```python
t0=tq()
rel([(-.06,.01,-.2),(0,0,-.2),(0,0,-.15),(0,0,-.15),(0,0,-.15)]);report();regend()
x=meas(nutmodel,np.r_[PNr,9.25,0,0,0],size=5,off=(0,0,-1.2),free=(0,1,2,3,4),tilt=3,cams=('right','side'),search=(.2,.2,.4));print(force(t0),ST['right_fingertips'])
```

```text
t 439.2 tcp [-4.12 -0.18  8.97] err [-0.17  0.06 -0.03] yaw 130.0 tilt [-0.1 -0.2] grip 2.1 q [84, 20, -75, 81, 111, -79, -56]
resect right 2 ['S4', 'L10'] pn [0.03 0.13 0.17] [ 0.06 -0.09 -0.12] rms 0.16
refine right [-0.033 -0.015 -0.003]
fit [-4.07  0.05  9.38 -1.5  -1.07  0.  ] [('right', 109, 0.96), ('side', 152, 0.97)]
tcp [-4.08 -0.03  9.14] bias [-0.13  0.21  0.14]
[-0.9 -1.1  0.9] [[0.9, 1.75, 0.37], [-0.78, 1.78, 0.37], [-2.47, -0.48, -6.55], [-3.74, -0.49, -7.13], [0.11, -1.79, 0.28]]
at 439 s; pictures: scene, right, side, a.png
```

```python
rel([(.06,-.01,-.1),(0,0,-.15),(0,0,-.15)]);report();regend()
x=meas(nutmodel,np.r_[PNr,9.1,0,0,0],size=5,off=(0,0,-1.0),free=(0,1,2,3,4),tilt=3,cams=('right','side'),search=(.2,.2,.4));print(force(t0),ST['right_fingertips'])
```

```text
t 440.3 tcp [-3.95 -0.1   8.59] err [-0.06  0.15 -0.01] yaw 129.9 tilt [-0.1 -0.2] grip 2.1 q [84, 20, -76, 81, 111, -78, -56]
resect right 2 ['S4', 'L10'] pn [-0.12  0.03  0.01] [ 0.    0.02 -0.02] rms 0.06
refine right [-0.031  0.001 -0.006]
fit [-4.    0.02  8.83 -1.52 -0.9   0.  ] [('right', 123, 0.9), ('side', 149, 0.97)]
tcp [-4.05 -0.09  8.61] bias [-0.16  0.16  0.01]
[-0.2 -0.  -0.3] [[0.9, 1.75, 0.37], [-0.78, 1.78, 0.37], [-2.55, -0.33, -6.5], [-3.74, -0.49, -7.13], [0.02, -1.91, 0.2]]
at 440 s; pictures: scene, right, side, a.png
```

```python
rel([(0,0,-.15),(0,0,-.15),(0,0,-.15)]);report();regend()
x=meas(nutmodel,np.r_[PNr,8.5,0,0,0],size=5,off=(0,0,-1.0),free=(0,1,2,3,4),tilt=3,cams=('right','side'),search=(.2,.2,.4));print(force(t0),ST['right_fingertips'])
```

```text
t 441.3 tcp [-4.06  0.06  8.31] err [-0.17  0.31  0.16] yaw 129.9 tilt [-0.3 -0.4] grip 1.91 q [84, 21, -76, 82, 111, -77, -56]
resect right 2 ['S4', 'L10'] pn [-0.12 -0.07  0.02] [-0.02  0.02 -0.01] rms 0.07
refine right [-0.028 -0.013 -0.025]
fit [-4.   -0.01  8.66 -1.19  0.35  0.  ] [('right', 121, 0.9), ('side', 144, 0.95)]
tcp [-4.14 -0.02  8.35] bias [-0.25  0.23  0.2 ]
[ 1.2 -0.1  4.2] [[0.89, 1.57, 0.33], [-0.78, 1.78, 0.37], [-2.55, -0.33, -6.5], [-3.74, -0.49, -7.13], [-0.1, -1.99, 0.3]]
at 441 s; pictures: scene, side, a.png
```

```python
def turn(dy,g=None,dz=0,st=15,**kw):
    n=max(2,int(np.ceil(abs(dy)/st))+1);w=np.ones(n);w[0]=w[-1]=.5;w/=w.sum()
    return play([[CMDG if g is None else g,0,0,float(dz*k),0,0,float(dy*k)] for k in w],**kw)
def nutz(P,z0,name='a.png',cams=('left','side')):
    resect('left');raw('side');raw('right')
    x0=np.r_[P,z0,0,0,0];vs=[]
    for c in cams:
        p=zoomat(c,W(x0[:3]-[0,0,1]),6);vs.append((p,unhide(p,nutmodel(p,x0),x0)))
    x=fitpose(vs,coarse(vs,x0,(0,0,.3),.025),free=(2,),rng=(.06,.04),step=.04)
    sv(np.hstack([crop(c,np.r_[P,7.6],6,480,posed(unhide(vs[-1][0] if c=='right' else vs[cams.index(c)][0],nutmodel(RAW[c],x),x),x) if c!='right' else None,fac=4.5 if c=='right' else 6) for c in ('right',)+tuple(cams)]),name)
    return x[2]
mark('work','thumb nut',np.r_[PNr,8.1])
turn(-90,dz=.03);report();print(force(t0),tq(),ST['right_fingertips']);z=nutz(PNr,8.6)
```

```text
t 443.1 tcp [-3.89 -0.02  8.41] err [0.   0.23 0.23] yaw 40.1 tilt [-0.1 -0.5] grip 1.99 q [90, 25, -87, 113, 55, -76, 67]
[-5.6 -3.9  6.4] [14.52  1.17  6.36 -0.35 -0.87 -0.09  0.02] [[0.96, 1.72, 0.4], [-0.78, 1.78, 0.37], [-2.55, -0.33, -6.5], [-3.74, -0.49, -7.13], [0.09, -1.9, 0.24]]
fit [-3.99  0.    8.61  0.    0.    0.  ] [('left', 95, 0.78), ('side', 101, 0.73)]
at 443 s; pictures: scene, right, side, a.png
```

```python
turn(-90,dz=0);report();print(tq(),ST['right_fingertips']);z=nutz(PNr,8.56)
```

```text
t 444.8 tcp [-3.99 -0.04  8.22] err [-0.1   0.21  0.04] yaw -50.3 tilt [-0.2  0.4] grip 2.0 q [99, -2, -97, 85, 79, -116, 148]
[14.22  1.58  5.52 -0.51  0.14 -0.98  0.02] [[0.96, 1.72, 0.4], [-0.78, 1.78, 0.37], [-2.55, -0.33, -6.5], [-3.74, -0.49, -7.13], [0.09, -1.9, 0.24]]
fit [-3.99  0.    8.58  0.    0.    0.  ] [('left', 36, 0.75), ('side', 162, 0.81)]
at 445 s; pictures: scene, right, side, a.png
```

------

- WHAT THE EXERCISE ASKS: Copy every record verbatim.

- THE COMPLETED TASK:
```python
t0=tq()
rel([(-.06,.01,-.2),(0,0,-.2),(0,0,-.15),(0,0,-.15),(0,0,-.15)]);report();regend()
x=meas(nutmodel,np.r_[PNr,9.25,0,0,0],size=5,off=(0,0,-1.2),free=(0,1,2,3,4),tilt=3,cams=('right','side'),search=(.2,.2,.4));print(force(t0),ST['right_fingertips'])
```

```text
t 439.2 tcp [-4.12 -0.18  8.97] err [-0.17  0.06 -0.03] yaw 130.0 tilt [-0.1 -0.2] grip 2.1 q [84, 20, -75, 81, 111, -79, -56]
resect right 2 ['S4', 'L10'] pn [0.03 0.13 0.17] [ 0.06 -0.09 -0.12] rms 0.16
refine right [-0.033 -0.015 -0.003]
fit [-4.07  0.05  9.38 -1.5  -1.07  0.  ] [('right', 109, 0.96), ('side', 152, 0.97)]
tcp [-4.08 -0.03  9.14] bias [-0.13  0.21  0.14]
[-0.9 -1.1  0.9] [[0.9, 1.75, 0.37], [-0.78, 1.78, 0.37], [-2.47, -0.48, -6.55], [-3.74, -0.49, -7.13], [0.11, -1.79, 0.28]]
at 439 s; pictures: scene, right, side, a.png
```

```python
rel([(.06,-.01,-.1),(0,0,-.15),(0,0,-.15)]);report();regend()
x=meas(nutmodel,np.r_[PNr,9.1,0,0,0],size=5,off=(0,0,-1.0),free=(0,1,2,3,4),tilt=3,cams=('right','side'),search=(.2,.2,.4));print(force(t0),ST['right_fingertips'])
```

```text
t 440.3 tcp [-3.95 -0.1   8.59] err [-0.06  0.15 -0.01] yaw 129.9 tilt [-0.1 -0.2] grip 2.1 q [84, 20, -76, 81, 111, -78, -56]
resect right 2 ['S4', 'L10'] pn [-0.12  0.03  0.01] [ 0.    0.02 -0.02] rms 0.06
refine right [-0.031  0.001 -0.006]
fit [-4.    0.02  8.83 -1.52 -0.9   0.  ] [('right', 123, 0.9), ('side', 149, 0.97)]
tcp [-4.05 -0.09  8.61] bias [-0.16  0.16  0.01]
[-0.2 -0.  -0.3] [[0.9, 1.75, 0.37], [-0.78, 1.78, 0.37], [-2.55, -0.33, -6.5], [-3.74, -0.49, -7.13], [0.02, -1.91, 0.2]]
at 440 s; pictures: scene, right, side, a.png
```

```python
rel([(0,0,-.15),(0,0,-.15),(0,0,-.15)]);report();regend()
x=meas(nutmodel,np.r_[PNr,8.5,0,0,0],size=5,off=(0,0,-1.0),free=(0,1,2,3,4),tilt=3,cams=('right','side'),search=(.2,.2,.4));print(force(t0),ST['right_fingertips'])
```

```text
t 441.3 tcp [-4.06  0.06  8.31] err [-0.17  0.31  0.16] yaw 129.9 tilt [-0.3 -0.4] grip 1.91 q [84, 21, -76, 82, 111, -77, -56]
resect right 2 ['S4', 'L10'] pn [-0.12 -0.07  0.02] [-0.02  0.02 -0.01] rms 0.07
refine right [-0.028 -0.013 -0.025]
fit [-4.   -0.01  8.66 -1.19  0.35  0.  ] [('right', 121, 0.9), ('side', 144, 0.95)]
tcp [-4.14 -0.02  8.35] bias [-0.25  0.23  0.2 ]
[ 1.2 -0.1  4.2] [[0.89, 1.57, 0.33], [-0.78, 1.78, 0.37], [-2.55, -0.33, -6.5], [-3.74, -0.49, -7.13], [-0.1, -1.99, 0.3]]
at 441 s; pictures: scene, side, a.png
```

```python
def turn(dy,g=None,dz=0,st=15,**kw):
    n=max(2,int(np.ceil(abs(dy)/st))+1);w=np.ones(n);w[0]=w[-1]=.5;w/=w.sum()
    return play([[CMDG if g is None else g,0,0,float(dz*k),0,0,float(dy*k)] for k in w],**kw)
def nutz(P,z0,name='a.png',cams=('left','side')):
    resect('left');raw('side');raw('right')
    x0=np.r_[P,z0,0,0,0];vs=[]
    for c in cams:
        p=zoomat(c,W(x0[:3]-[0,0,1]),6);vs.append((p,unhide(p,nutmodel(p,x0),x0)))
    x=fitpose(vs,coarse(vs,x0,(0,0,.3),.025),free=(2,),rng=(.06,.04),step=.04)
    sv(np.hstack([crop(c,np.r_[P,7.6],6,480,posed(unhide(vs[-1][0] if c=='right' else vs[cams.index(c)][0],nutmodel(RAW[c],x),x),x) if c!='right' else None,fac=4.5 if c=='right' else 6) for c in ('right',)+tuple(cams)]),name)
    return x[2]
mark('work','thumb nut',np.r_[PNr,8.1])
turn(-90,dz=.03);report();print(force(t0),tq(),ST['right_fingertips']);z=nutz(PNr,8.6)
```

```text
t 443.1 tcp [-3.89 -0.02  8.41] err [0.   0.23 0.23] yaw 40.1 tilt [-0.1 -0.5] grip 1.99 q [90, 25, -87, 113, 55, -76, 67]
[-5.6 -3.9  6.4] [14.52  1.17  6.36 -0.35 -0.87 -0.09  0.02] [[0.96, 1.72, 0.4], [-0.78, 1.78, 0.37], [-2.55, -0.33, -6.5], [-3.74, -0.49, -7.13], [0.09, -1.9, 0.24]]
fit [-3.99  0.    8.61  0.    0.    0.  ] [('left', 95, 0.78), ('side', 101, 0.73)]
at 443 s; pictures: scene, right, side, a.png
```

```python
turn(-90,dz=0);report();print(tq(),ST['right_fingertips']);z=nutz(PNr,8.56)
```

```text
t 444.8 tcp [-3.99 -0.04  8.22] err [-0.1   0.21  0.04] yaw -50.3 tilt [-0.2  0.4] grip 2.0 q [99, -2, -97, 85, 79, -116, 148]
[14.22  1.58  5.52 -0.51  0.14 -0.98  0.02] [[0.96, 1.72, 0.4], [-0.78, 1.78, 0.37], [-2.55, -0.33, -6.5], [-3.74, -0.49, -7.13], [0.09, -1.9, 0.24]]
fit [-3.99  0.    8.58  0.    0.    0.  ] [('left', 36, 0.75), ('side', 162, 0.81)]
at 445 s; pictures: scene, right, side, a.png
```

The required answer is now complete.